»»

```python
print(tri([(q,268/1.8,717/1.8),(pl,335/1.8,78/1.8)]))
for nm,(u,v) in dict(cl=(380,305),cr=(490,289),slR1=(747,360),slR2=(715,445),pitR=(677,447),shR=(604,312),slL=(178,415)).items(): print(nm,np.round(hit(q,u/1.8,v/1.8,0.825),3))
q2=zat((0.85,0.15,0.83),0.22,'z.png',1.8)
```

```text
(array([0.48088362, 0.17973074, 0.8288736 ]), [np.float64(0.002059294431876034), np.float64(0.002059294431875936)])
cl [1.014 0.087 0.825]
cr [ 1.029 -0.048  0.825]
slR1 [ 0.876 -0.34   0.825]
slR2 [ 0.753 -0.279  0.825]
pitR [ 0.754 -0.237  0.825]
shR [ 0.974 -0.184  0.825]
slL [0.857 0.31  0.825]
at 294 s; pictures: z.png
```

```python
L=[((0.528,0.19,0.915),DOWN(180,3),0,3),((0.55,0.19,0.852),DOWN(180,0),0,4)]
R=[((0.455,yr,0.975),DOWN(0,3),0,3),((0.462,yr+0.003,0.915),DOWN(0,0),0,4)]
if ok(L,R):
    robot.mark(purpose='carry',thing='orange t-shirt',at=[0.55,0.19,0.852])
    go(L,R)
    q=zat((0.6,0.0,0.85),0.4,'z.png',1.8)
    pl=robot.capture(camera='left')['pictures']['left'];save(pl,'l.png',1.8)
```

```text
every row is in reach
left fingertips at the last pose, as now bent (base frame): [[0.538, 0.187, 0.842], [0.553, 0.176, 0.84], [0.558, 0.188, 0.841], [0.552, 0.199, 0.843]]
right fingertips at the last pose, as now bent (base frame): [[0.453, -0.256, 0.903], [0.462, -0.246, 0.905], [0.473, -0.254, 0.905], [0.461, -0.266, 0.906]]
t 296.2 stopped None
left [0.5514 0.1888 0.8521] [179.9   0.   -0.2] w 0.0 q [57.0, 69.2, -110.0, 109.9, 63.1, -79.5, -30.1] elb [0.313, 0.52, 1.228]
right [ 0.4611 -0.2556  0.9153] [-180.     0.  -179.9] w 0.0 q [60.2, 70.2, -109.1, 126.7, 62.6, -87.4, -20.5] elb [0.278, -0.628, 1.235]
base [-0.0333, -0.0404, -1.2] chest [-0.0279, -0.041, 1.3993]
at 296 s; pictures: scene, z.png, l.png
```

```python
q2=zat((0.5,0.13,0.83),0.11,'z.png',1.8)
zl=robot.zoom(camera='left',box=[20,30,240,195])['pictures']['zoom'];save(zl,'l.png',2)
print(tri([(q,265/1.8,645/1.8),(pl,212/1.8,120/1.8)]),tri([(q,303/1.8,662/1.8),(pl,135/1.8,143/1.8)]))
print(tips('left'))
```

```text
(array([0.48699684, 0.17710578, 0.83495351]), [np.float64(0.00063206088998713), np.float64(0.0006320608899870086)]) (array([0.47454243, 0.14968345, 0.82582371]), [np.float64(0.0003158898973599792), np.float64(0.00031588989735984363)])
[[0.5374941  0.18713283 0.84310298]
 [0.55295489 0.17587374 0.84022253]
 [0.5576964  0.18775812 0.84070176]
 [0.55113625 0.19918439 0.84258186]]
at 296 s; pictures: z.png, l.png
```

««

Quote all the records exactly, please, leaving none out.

```python
print(tri([(q,268/1.8,717/1.8),(pl,335/1.8,78/1.8)]))
for nm,(u,v) in dict(cl=(380,305),cr=(490,289),slR1=(747,360),slR2=(715,445),pitR=(677,447),shR=(604,312),slL=(178,415)).items(): print(nm,np.round(hit(q,u/1.8,v/1.8,0.825),3))
q2=zat((0.85,0.15,0.83),0.22,'z.png',1.8)
```

```text
(array([0.48088362, 0.17973074, 0.8288736 ]), [np.float64(0.002059294431876034), np.float64(0.002059294431875936)])
cl [1.014 0.087 0.825]
cr [ 1.029 -0.048  0.825]
slR1 [ 0.876 -0.34   0.825]
slR2 [ 0.753 -0.279  0.825]
pitR [ 0.754 -0.237  0.825]
shR [ 0.974 -0.184  0.825]
slL [0.857 0.31  0.825]
at 294 s; pictures: z.png
```

```python
L=[((0.528,0.19,0.915),DOWN(180,3),0,3),((0.55,0.19,0.852),DOWN(180,0),0,4)]
R=[((0.455,yr,0.975),DOWN(0,3),0,3),((0.462,yr+0.003,0.915),DOWN(0,0),0,4)]
if ok(L,R):
    robot.mark(purpose='carry',thing='orange t-shirt',at=[0.55,0.19,0.852])
    go(L,R)
    q=zat((0.6,0.0,0.85),0.4,'z.png',1.8)
    pl=robot.capture(camera='left')['pictures']['left'];save(pl,'l.png',1.8)
```

```text
every row is in reach
left fingertips at the last pose, as now bent (base frame): [[0.538, 0.187, 0.842], [0.553, 0.176, 0.84], [0.558, 0.188, 0.841], [0.552, 0.199, 0.843]]
right fingertips at the last pose, as now bent (base frame): [[0.453, -0.256, 0.903], [0.462, -0.246, 0.905], [0.473, -0.254, 0.905], [0.461, -0.266, 0.906]]
t 296.2 stopped None
left [0.5514 0.1888 0.8521] [179.9   0.   -0.2] w 0.0 q [57.0, 69.2, -110.0, 109.9, 63.1, -79.5, -30.1] elb [0.313, 0.52, 1.228]
right [ 0.4611 -0.2556  0.9153] [-180.     0.  -179.9] w 0.0 q [60.2, 70.2, -109.1, 126.7, 62.6, -87.4, -20.5] elb [0.278, -0.628, 1.235]
base [-0.0333, -0.0404, -1.2] chest [-0.0279, -0.041, 1.3993]
at 296 s; pictures: scene, z.png, l.png
```

```python
q2=zat((0.5,0.13,0.83),0.11,'z.png',1.8)
zl=robot.zoom(camera='left',box=[20,30,240,195])['pictures']['zoom'];save(zl,'l.png',2)
print(tri([(q,265/1.8,645/1.8),(pl,212/1.8,120/1.8)]),tri([(q,303/1.8,662/1.8),(pl,135/1.8,143/1.8)]))
print(tips('left'))
```

```text
(array([0.48699684, 0.17710578, 0.83495351]), [np.float64(0.00063206088998713), np.float64(0.0006320608899870086)]) (array([0.47454243, 0.14968345, 0.82582371]), [np.float64(0.0003158898973599792), np.float64(0.00031588989735984363)])
[[0.5374941  0.18713283 0.84310298]
 [0.55295489 0.17587374 0.84022253]
 [0.5576964  0.18775812 0.84070176]
 [0.55113625 0.19918439 0.84258186]]
at 296 s; pictures: z.png, l.png
```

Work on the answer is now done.